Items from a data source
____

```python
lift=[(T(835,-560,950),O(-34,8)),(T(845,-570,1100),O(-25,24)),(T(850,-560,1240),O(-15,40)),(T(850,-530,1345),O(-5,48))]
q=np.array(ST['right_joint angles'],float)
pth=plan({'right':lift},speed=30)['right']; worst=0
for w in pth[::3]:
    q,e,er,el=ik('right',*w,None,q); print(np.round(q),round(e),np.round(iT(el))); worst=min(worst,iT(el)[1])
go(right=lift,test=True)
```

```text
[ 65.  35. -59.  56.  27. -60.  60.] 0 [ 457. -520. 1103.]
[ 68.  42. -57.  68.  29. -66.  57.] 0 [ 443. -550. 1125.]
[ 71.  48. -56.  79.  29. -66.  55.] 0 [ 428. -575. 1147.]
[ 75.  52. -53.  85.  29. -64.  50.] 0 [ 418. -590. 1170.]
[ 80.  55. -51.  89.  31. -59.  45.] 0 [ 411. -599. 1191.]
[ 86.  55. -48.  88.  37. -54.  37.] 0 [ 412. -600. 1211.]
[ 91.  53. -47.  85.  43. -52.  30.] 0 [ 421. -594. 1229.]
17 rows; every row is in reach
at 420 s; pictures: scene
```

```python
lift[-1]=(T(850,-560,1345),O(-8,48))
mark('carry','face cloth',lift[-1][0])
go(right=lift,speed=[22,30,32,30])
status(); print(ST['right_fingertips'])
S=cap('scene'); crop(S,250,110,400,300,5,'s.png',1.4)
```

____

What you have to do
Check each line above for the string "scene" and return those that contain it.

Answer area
at 420 s; pictures: scene
S=cap('scene'); crop(S,250,110,400,300,5,'s.png',1.4)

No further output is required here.